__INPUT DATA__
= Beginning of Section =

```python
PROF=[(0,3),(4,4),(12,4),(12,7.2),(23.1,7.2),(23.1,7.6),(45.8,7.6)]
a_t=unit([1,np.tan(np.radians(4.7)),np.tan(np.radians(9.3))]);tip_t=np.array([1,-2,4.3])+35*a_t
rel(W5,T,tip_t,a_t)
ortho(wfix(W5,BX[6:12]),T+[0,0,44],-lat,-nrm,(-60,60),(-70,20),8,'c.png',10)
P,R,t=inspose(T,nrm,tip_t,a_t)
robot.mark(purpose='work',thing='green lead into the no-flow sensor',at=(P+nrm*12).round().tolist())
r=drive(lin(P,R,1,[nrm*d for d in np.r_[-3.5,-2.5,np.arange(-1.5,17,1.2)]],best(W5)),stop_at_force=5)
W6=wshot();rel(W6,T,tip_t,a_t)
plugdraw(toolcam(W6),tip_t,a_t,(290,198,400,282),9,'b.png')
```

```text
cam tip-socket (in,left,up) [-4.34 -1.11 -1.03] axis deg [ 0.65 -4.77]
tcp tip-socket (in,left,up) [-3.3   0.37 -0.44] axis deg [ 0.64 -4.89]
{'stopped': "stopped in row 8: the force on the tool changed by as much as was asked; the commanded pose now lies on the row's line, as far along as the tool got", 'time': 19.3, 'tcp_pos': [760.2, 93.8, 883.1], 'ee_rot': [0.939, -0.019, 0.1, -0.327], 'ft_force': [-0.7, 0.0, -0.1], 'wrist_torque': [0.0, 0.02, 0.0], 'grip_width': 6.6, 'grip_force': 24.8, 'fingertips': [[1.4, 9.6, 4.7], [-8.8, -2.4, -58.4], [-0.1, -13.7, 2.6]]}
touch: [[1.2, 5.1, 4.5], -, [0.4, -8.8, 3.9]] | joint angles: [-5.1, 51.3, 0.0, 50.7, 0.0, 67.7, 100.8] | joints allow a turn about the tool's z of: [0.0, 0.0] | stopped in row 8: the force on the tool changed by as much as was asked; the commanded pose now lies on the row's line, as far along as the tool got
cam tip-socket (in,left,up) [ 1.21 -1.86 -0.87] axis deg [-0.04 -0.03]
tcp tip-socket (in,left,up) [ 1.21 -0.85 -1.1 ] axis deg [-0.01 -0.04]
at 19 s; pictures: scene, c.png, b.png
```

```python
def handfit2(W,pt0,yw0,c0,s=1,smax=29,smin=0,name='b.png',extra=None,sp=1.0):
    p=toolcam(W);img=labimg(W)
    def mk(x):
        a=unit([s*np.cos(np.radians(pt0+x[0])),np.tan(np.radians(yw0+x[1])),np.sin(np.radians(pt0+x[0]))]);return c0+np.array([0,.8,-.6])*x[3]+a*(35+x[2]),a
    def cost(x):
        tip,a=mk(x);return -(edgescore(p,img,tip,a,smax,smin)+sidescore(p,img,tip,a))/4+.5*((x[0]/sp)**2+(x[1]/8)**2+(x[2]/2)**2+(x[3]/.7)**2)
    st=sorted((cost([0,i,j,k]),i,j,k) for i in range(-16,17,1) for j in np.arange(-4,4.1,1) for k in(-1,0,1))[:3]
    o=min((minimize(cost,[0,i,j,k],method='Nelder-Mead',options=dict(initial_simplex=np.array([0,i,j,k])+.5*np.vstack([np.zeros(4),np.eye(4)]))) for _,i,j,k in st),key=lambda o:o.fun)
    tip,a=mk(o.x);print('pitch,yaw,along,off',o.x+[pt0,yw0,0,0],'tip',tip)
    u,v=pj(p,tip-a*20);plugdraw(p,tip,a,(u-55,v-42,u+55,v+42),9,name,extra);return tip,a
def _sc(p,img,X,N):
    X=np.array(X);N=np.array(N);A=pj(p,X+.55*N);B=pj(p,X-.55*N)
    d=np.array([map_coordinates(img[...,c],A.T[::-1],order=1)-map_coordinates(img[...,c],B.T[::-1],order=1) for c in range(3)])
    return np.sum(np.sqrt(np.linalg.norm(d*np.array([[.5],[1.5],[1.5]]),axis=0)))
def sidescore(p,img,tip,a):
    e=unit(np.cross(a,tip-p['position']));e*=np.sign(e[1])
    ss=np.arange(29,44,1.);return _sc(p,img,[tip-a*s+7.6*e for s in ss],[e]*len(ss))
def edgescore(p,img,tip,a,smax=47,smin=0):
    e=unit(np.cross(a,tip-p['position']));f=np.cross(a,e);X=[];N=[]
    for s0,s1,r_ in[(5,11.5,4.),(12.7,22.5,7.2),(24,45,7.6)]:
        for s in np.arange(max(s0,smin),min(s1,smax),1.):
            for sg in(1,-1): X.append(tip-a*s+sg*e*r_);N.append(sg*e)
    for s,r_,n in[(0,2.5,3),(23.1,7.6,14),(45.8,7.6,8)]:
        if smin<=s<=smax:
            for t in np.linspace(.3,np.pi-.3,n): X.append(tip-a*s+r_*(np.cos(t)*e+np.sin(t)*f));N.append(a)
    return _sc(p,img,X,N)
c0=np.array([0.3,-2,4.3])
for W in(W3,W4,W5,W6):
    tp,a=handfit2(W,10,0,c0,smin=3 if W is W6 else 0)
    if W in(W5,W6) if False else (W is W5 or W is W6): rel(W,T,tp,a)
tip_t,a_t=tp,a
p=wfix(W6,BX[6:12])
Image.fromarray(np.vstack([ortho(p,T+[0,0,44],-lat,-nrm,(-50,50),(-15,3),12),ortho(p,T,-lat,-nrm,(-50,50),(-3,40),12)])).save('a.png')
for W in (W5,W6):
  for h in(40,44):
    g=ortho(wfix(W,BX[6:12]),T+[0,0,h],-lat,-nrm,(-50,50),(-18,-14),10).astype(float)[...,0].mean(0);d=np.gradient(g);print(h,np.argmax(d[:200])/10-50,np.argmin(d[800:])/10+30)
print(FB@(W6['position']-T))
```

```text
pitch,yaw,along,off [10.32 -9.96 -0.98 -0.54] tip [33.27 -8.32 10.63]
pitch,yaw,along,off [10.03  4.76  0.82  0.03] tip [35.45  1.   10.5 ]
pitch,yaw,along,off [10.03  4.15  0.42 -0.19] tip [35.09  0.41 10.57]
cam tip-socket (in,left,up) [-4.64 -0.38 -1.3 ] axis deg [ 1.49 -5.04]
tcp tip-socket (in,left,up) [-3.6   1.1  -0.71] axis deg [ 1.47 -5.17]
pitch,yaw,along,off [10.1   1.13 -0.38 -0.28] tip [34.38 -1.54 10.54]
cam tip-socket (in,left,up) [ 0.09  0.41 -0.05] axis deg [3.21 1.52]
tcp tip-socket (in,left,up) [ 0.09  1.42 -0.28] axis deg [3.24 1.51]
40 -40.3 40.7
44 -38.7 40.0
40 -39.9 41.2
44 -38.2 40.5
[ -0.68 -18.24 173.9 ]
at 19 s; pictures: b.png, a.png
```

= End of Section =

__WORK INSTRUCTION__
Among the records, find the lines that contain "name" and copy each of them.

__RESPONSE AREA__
def handfit2(W,pt0,yw0,c0,s=1,smax=29,smin=0,name='b.png',extra=None,sp=1.0):
    u,v=pj(p,tip-a*20);plugdraw(p,tip,a,(u-55,v-42,u+55,v+42),9,name,extra);return tip,a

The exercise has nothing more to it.